Learning When to Stop
*Text improved with ia
Breakdash — Learning When to Stop
Starting point
After finishing three small game projects, I reached an important realization: the problem was no longer a lack of ideas.
It was the opposite.
Every project generated an endless list of “this could be better”. More polish, more systems, more features. And that list carried a real risk: never finishing.
For this project, I decided to change my priority. Instead of improving endlessly, I wanted to move faster, accept imperfection, and focus on immediate fun.
The idea
Breakdash started from two simple concepts:
- A single-level Breakout-style game
- A chaotic dash movement, more physical than precise
The goal wasn’t innovation. It was experimentation: collisions, game feel, and rhythm, under a very clear constraint:
A very simple game with a single main interaction.
Conscious restrictions
From the beginning, I imposed strict limits:
- One level only
- No complex systems (score, progression, currency)

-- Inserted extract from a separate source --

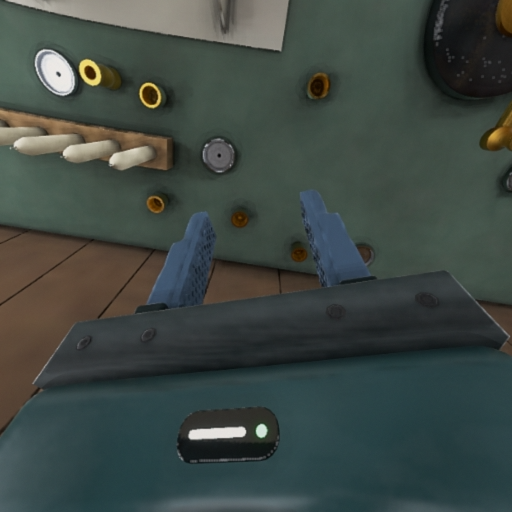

- Zero or at most one power-up
- Focus only on:
- Movement
- Collision
- Visual feedback
- Sound
The guiding question was simple:
How much can you achieve with the bare minimum?
The process
As development progressed, many extra ideas appeared:
- Power-ups
- A timer
- More levels
- More complex particle systems
- Better art
- A polished UI (Or any UI at all)
This time, I stopped on purpose.
Once the core gameplay loop was working, I made a conscious decision:
“This is enough for now.”
It was an exercise in slowing down the instinct to polish endlessly and respecting the original scope.
The result
The result is Breakdash:
- An extremely simple game
- Basic mechanics with a good sense of rhythm
- Collisions, bounces, and effects that feel satisfying for a few minutes of play
It’s not a deep game, and it doesn’t try to be. But it works.

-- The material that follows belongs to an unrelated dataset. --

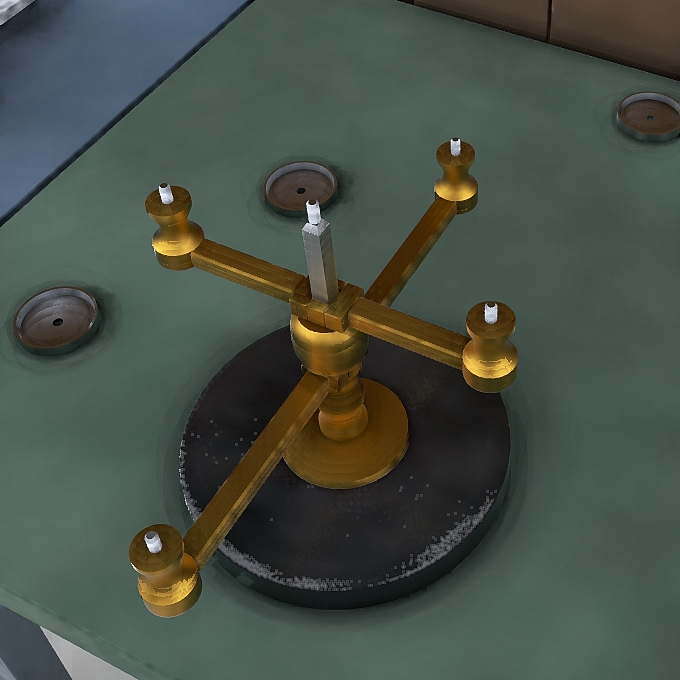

And that already means a lot.
As I wrote in the game description:
“For this project I wanted to experiment with very simple mechanics and the restriction of only one interaction… the result is better than I expected. Still, I can barely say this is a game.”
Key takeaways
This project left me with some very clear lessons:
- Simple things can still be fun
- Not everything needs to be fully polished to be valid
- Publishing small games is uncomfortable — and that discomfort is part of the process
- Learning when to stop improving is a skill that needs training
- Finishing small projects builds more confidence than dreaming about big ones
Closing
Breakdash is not a great game. But it is a solid step forward.
One more finished project. More speed. Less mental weight.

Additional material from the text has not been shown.